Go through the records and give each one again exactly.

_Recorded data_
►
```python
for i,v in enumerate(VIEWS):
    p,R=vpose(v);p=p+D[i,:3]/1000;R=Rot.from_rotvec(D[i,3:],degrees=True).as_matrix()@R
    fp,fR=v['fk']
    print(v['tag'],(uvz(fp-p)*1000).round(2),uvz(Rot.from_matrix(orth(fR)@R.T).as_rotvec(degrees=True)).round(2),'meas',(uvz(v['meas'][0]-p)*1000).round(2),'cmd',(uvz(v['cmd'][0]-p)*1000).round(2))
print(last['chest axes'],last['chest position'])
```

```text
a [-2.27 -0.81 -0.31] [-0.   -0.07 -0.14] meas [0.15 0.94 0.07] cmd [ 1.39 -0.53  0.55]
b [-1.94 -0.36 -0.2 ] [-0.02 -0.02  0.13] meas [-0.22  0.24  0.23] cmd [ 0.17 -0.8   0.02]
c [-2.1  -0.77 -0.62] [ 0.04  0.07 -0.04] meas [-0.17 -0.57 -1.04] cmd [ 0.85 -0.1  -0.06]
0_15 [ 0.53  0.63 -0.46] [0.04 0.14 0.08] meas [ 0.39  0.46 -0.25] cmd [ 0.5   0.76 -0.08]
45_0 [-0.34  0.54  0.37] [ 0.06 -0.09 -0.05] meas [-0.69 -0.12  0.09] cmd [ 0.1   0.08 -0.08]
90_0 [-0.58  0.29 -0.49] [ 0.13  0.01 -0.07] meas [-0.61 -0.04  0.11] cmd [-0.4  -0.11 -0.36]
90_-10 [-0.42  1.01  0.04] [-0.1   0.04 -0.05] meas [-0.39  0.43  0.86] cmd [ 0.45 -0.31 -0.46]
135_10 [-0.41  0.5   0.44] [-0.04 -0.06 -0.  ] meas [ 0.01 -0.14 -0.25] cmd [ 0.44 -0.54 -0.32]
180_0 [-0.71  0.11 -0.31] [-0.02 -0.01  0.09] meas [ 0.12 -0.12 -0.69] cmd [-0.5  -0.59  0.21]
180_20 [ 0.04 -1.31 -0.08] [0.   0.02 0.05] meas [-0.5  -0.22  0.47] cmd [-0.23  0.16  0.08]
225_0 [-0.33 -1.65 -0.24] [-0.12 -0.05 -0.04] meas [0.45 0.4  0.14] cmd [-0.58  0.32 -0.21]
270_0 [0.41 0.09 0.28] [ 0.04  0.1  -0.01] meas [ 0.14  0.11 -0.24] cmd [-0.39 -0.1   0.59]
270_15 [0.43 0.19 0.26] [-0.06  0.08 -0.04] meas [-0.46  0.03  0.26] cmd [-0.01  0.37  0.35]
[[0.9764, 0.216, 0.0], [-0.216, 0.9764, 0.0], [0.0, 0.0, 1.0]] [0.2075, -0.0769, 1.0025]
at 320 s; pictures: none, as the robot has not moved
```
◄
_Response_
```python
for i,v in enumerate(VIEWS):
    p,R=vpose(v);p=p+D[i,:3]/1000;R=Rot.from_rotvec(D[i,3:],degrees=True).as_matrix()@R
    fp,fR=v['fk']
    print(v['tag'],(uvz(fp-p)*1000).round(2),uvz(Rot.from_matrix(orth(fR)@R.T).as_rotvec(degrees=True)).round(2),'meas',(uvz(v['meas'][0]-p)*1000).round(2),'cmd',(uvz(v['cmd'][0]-p)*1000).round(2))
print(last['chest axes'],last['chest position'])
```

```text
a [-2.27 -0.81 -0.31] [-0.   -0.07 -0.14] meas [0.15 0.94 0.07] cmd [ 1.39 -0.53  0.55]
b [-1.94 -0.36 -0.2 ] [-0.02 -0.02  0.13] meas [-0.22  0.24  0.23] cmd [ 0.17 -0.8   0.02]
c [-2.1  -0.77 -0.62] [ 0.04  0.07 -0.04] meas [-0.17 -0.57 -1.04] cmd [ 0.85 -0.1  -0.06]
0_15 [ 0.53  0.63 -0.46] [0.04 0.14 0.08] meas [ 0.39  0.46 -0.25] cmd [ 0.5   0.76 -0.08]
45_0 [-0.34  0.54  0.37] [ 0.06 -0.09 -0.05] meas [-0.69 -0.12  0.09] cmd [ 0.1   0.08 -0.08]
90_0 [-0.58  0.29 -0.49] [ 0.13  0.01 -0.07] meas [-0.61 -0.04  0.11] cmd [-0.4  -0.11 -0.36]
90_-10 [-0.42  1.01  0.04] [-0.1   0.04 -0.05] meas [-0.39  0.43  0.86] cmd [ 0.45 -0.31 -0.46]
135_10 [-0.41  0.5   0.44] [-0.04 -0.06 -0.  ] meas [ 0.01 -0.14 -0.25] cmd [ 0.44 -0.54 -0.32]
180_0 [-0.71  0.11 -0.31] [-0.02 -0.01  0.09] meas [ 0.12 -0.12 -0.69] cmd [-0.5  -0.59  0.21]
180_20 [ 0.04 -1.31 -0.08] [0.   0.02 0.05] meas [-0.5  -0.22  0.47] cmd [-0.23  0.16  0.08]
225_0 [-0.33 -1.65 -0.24] [-0.12 -0.05 -0.04] meas [0.45 0.4  0.14] cmd [-0.58  0.32 -0.21]
270_0 [0.41 0.09 0.28] [ 0.04  0.1  -0.01] meas [ 0.14  0.11 -0.24] cmd [-0.39 -0.1   0.59]
270_15 [0.43 0.19 0.26] [-0.06  0.08 -0.04] meas [-0.46  0.03  0.26] cmd [-0.01  0.37  0.35]
[[0.9764, 0.216, 0.0], [-0.216, 0.9764, 0.0], [0.0, 0.0, 1.0]] [0.2075, -0.0769, 1.0025]
at 320 s; pictures: none, as the robot has not moved
```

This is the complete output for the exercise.